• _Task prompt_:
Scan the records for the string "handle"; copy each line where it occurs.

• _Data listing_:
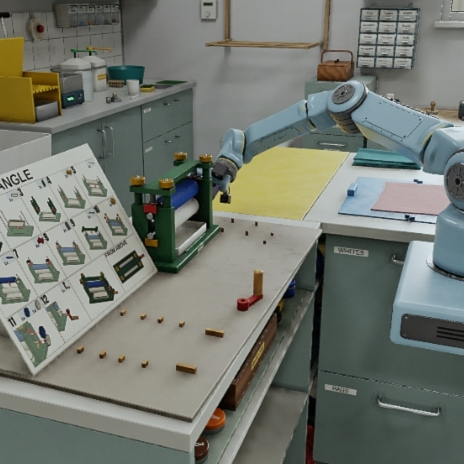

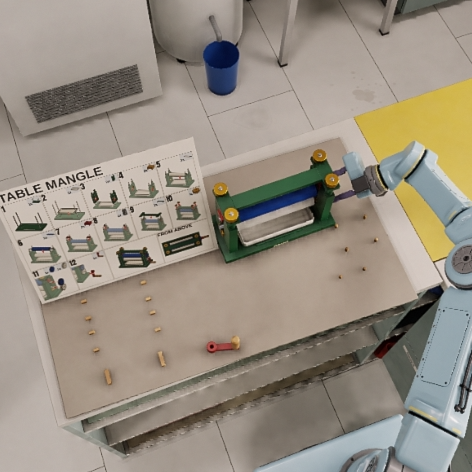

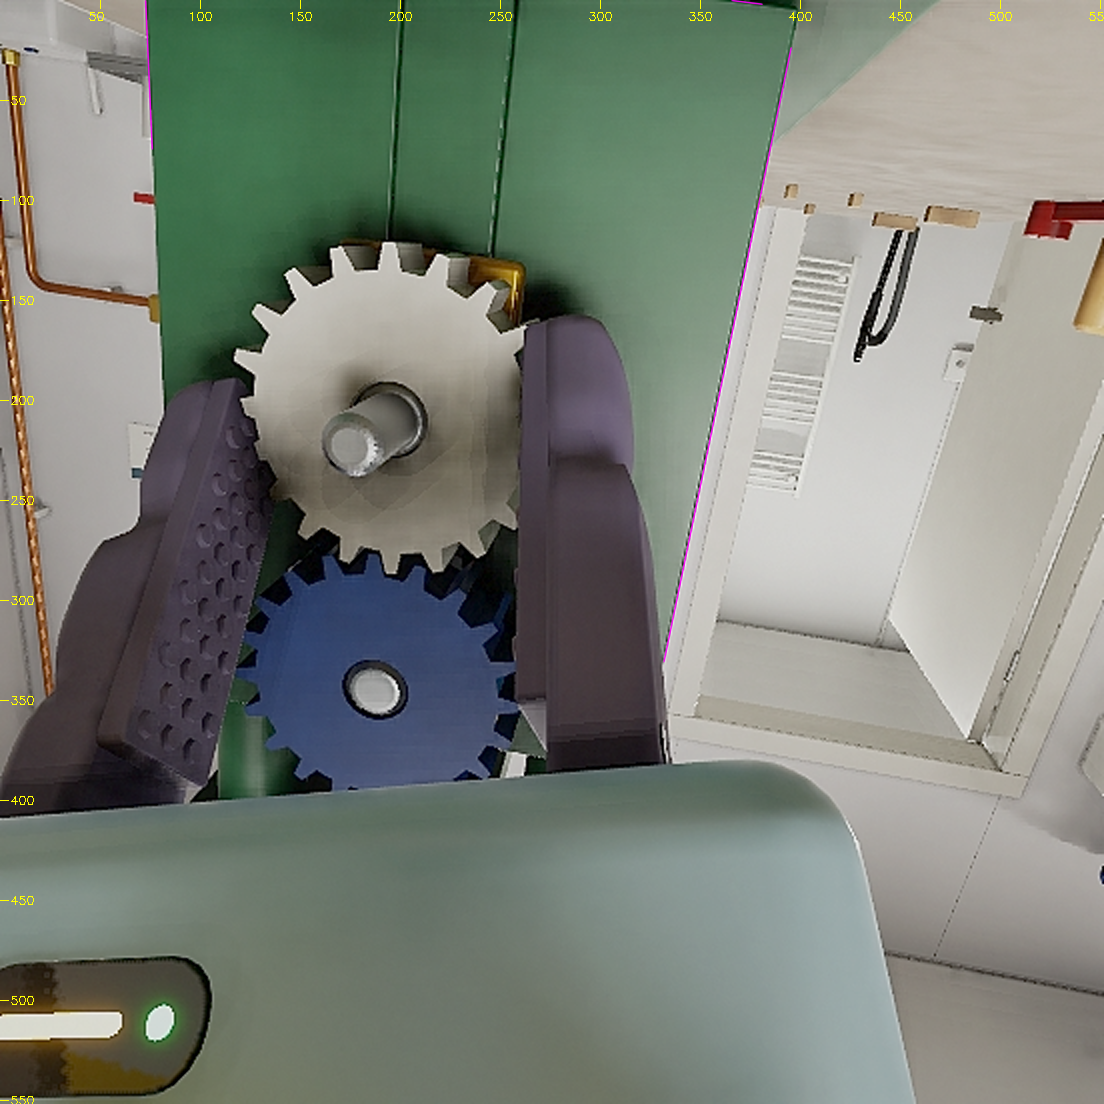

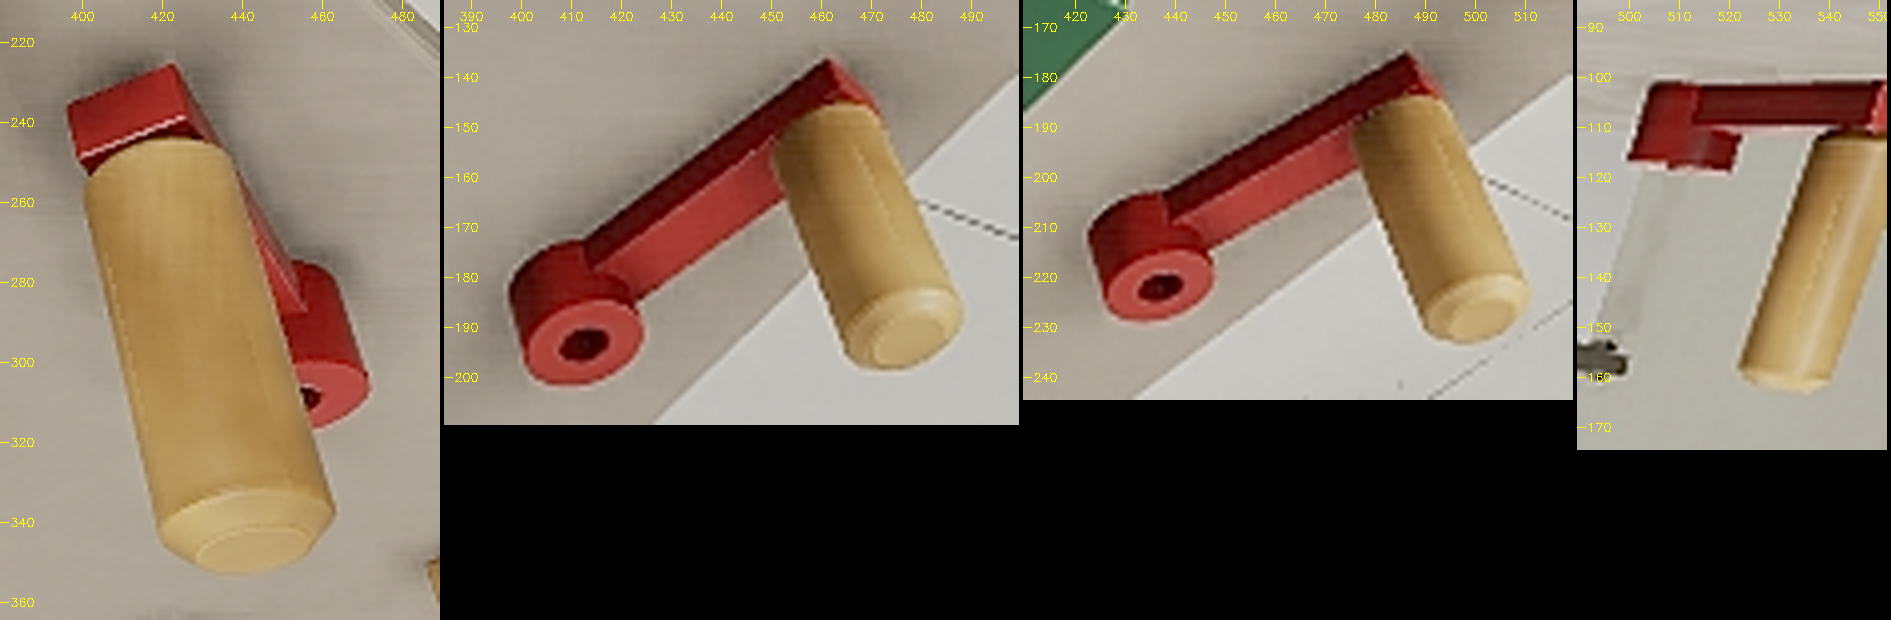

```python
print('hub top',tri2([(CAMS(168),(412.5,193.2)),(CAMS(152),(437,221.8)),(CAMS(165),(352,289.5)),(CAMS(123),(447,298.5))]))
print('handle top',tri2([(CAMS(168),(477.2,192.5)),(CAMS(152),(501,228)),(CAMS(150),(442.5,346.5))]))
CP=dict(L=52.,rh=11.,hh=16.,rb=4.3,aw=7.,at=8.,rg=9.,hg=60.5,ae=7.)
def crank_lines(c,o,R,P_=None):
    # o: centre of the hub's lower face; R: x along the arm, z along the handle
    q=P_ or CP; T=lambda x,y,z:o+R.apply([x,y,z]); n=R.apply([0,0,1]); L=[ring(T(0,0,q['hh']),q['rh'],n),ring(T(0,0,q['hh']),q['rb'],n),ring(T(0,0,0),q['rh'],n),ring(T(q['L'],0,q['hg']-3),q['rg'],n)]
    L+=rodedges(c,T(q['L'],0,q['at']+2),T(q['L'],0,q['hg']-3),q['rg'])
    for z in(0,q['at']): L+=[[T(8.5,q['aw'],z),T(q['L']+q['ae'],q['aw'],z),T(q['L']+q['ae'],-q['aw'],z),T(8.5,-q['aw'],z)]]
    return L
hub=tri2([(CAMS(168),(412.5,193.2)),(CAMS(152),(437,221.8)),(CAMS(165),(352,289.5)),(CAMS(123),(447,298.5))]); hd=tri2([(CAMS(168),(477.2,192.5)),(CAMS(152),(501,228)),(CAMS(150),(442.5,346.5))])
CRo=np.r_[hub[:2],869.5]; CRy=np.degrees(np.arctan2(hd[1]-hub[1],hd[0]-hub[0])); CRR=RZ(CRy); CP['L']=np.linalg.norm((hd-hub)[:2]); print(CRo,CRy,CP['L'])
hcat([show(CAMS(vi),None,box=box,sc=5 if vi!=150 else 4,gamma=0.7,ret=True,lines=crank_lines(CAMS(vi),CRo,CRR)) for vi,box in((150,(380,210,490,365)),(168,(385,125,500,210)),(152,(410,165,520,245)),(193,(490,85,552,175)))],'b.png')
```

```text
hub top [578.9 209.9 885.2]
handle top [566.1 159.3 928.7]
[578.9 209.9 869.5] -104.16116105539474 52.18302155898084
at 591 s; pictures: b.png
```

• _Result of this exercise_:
print('handle top',tri2([(CAMS(168),(477.2,192.5)),(CAMS(152),(501,228)),(CAMS(150),(442.5,346.5))]))
    # o: centre of the hub's lower face; R: x along the arm, z along the handle
handle top [566.1 159.3 928.7]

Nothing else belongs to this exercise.